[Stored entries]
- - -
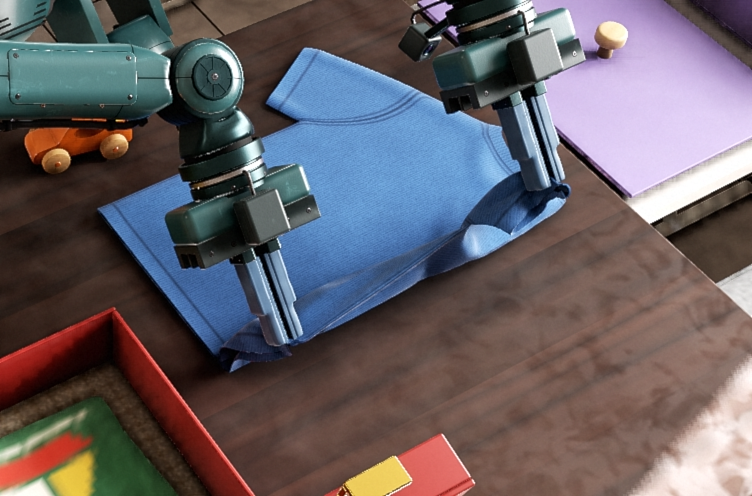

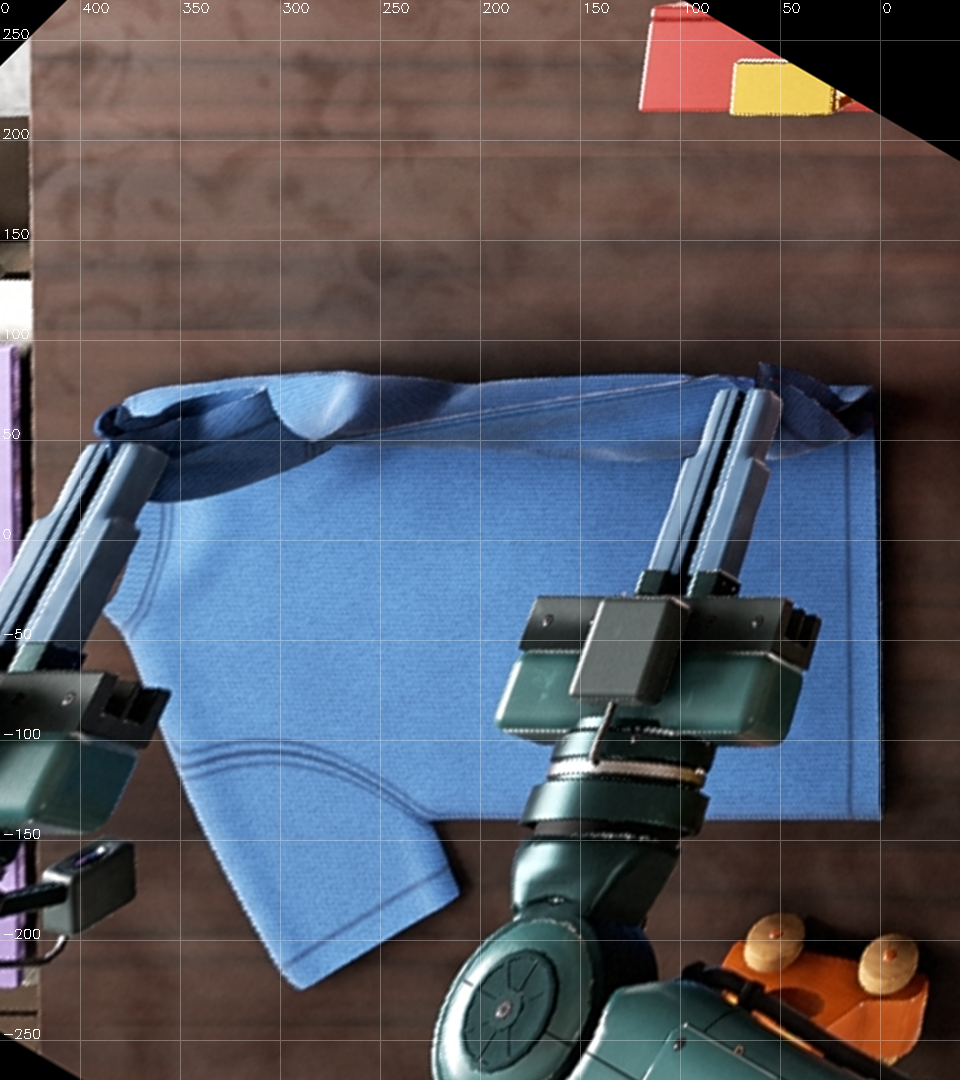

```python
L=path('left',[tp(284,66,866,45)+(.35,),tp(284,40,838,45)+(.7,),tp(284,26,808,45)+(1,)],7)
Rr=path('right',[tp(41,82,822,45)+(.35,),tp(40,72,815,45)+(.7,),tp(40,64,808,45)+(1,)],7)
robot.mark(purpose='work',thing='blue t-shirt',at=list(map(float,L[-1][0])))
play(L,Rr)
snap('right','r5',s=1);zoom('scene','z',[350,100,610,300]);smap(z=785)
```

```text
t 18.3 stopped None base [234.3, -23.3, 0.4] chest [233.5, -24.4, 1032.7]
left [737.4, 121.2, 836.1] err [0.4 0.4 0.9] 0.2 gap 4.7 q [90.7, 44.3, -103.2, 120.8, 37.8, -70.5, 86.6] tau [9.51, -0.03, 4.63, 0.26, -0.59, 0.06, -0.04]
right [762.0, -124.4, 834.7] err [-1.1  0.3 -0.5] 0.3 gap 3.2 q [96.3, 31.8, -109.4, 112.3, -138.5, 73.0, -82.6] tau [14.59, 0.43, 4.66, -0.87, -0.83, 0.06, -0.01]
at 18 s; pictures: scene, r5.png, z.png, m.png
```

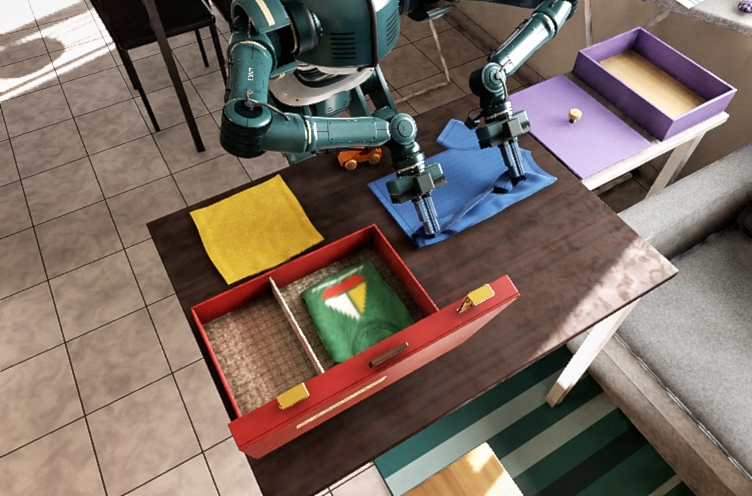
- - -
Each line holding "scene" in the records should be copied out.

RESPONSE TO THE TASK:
snap('right','r5',s=1);zoom('scene','z',[350,100,610,300]);smap(z=785)
at 18 s; pictures: scene, r5.png, z.png, m.png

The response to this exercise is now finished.